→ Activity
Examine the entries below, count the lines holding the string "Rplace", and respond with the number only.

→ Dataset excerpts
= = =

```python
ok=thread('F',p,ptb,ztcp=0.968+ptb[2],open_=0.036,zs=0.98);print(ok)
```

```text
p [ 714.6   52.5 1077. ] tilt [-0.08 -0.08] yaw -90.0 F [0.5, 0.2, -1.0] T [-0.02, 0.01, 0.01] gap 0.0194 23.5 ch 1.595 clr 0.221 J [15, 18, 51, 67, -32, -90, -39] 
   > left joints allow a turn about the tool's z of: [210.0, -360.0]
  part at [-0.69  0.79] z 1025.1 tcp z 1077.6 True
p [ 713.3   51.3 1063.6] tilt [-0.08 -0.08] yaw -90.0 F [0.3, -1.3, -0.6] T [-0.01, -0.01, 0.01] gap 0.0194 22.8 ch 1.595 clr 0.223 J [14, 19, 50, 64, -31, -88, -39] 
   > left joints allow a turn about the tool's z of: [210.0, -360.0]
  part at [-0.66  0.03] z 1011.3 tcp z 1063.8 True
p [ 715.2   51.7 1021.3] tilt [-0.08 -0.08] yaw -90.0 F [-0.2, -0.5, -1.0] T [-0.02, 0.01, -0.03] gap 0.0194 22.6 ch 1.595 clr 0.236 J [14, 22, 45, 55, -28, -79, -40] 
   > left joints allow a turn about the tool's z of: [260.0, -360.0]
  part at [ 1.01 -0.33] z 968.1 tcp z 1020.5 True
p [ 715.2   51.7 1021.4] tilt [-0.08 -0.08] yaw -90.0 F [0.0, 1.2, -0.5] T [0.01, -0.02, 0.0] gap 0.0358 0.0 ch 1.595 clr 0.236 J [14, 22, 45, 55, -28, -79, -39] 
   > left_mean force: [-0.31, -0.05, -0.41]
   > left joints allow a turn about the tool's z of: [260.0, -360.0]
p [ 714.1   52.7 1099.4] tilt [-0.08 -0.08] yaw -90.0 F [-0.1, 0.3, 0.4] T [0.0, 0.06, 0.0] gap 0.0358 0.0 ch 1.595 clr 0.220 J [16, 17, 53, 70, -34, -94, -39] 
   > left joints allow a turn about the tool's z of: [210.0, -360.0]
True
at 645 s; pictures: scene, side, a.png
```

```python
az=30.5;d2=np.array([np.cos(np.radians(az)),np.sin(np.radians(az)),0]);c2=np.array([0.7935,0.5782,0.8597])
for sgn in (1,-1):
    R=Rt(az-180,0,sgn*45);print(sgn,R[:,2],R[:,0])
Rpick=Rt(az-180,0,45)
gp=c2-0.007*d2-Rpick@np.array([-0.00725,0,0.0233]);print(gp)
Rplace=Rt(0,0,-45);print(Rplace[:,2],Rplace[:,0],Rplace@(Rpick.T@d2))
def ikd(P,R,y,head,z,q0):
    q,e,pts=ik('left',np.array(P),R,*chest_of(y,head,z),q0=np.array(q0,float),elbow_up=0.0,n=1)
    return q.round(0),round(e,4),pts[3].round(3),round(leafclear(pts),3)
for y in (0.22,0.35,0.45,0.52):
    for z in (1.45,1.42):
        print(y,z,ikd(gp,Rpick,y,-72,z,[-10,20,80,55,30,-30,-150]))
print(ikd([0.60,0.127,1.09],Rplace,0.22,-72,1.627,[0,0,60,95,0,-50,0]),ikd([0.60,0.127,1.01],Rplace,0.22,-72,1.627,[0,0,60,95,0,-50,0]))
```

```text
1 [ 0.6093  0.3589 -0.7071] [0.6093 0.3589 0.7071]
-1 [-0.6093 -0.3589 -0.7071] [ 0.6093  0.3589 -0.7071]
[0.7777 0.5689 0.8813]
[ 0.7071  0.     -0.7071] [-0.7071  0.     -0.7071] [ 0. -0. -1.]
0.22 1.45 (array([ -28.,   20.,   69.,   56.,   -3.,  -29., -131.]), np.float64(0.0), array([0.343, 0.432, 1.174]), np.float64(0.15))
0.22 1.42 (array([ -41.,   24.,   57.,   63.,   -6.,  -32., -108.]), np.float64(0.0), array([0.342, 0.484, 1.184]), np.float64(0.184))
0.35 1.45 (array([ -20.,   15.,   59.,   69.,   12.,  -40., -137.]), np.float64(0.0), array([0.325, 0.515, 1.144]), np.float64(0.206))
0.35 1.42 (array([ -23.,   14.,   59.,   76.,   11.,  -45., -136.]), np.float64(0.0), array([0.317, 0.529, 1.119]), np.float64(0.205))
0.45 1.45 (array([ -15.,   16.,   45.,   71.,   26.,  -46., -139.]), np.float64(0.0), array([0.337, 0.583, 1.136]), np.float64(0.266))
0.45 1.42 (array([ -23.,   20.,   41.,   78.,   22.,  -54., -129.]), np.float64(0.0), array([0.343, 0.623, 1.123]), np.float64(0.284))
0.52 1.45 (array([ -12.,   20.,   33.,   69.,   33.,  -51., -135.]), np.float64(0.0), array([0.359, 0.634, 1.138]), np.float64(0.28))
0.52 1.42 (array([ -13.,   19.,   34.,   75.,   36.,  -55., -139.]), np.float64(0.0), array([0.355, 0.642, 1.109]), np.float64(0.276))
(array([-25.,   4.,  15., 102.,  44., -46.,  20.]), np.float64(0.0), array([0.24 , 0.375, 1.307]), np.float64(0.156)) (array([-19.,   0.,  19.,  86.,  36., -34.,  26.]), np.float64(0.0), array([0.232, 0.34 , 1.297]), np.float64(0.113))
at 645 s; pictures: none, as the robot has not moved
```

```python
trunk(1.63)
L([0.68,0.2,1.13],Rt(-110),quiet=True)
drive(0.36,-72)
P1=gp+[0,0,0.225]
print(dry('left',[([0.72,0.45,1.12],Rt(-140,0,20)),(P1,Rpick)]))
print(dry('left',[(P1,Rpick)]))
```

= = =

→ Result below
2